From Progarchives.com, the ultimate progressive rock music website

HammerOfPink
4 stars Four Stars. This is a good album. Not an extreme landmark masterpiece like Images & Words, but still a good album.

The album has a much more aggressive, and modern feel, the album cover and artwork really does make you think of the same mood as the music does. It does retain its progressiveness. But rather, it goes into a more mainstream progressive metal mood like most of their later albums since Train of Thought. The acceptance is Octavarium. Usually Dream Theater is effective at combining heavy metal AND progressive rock, as well as playing them both separately, and the mood in their earlier albums was usually a progressive rock band who's just playing it harder and heavier than usual.

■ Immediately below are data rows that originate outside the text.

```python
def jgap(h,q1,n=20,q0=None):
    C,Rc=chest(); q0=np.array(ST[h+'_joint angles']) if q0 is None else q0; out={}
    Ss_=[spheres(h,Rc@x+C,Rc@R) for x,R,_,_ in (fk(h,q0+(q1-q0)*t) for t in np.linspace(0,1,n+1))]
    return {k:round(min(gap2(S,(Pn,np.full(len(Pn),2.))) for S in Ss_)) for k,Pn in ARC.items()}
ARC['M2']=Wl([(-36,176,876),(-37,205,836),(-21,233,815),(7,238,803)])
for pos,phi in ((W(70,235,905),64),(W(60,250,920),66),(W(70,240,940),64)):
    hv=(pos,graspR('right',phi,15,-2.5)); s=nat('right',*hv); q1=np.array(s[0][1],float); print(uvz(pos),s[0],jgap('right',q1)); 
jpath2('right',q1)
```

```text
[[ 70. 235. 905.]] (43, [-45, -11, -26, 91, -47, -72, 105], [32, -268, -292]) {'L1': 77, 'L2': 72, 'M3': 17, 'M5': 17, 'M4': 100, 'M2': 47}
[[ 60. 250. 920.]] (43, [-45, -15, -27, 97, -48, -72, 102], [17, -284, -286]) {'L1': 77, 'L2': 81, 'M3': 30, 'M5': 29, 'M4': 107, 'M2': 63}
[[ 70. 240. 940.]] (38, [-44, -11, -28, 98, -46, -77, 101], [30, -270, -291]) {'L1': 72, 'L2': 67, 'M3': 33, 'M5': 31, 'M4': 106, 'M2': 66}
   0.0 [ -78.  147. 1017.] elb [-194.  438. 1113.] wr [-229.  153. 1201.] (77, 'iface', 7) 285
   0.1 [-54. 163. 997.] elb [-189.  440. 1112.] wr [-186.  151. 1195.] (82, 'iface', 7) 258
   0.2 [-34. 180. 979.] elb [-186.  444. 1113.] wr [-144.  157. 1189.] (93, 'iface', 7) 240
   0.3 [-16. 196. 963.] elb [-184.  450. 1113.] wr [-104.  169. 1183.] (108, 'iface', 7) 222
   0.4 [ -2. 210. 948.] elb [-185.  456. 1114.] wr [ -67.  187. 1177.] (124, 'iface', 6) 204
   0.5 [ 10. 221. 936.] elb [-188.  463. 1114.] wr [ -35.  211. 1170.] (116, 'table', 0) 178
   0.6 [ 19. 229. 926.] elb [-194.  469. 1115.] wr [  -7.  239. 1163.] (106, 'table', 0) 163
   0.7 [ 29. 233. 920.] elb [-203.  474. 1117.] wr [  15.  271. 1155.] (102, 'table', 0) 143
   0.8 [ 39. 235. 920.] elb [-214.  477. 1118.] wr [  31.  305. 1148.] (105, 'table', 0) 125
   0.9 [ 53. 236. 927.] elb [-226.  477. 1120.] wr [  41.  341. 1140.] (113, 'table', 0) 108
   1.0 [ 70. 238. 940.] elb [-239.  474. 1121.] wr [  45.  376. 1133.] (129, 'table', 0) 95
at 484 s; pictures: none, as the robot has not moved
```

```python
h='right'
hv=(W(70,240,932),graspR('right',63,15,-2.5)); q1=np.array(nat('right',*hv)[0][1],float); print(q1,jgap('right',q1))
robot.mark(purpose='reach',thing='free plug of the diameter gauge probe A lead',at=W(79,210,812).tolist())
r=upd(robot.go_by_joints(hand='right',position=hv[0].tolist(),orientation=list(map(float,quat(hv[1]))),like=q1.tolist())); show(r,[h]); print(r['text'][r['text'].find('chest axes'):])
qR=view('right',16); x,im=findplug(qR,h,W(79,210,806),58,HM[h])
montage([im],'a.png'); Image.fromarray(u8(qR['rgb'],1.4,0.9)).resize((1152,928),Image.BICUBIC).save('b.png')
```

But in these later albums, it's more of a mainstream progressive metal feel, still really good of course. There's the greatest song on the album, In the Presence of Enemies: The Heretic and the Dark Master, which is 25 minutes long split into 2 tracks that bookend the album. This song sets the mood for most of the other songs. And it is extremely epic and wonderful, not such a surreal prog rock epic like Octavarium, but it's more heavy metal with a progressive mentality. Metal played progressively. John Petrucci wrote lyrics featuring interesting stories including a man who's visited by a vampiress at night (Forsaken), a Lovecraftian gothic horror story about a creature sent to unleash an ancient pharoah's curse (Dark Eternal Night), A woman who mourns over her lover's death after he saves her from drowning, and a man who sells his soul to a dark master upon his death in order to return and destroy the soldiers of a fallen angel (In the Presence of Enemies). The other lyrics by Portnoy are about OCD and personal problems with alcoholism, and James LaBrie writes about politics, about war. In this, Mike Portnoy continues the long epic album-long song called the Alcoholics Anonymous Suite, which is the Glass Prison, This Dying Soul, The Root of All Evil, and Repentance, as well as an upcoming sequel and ending.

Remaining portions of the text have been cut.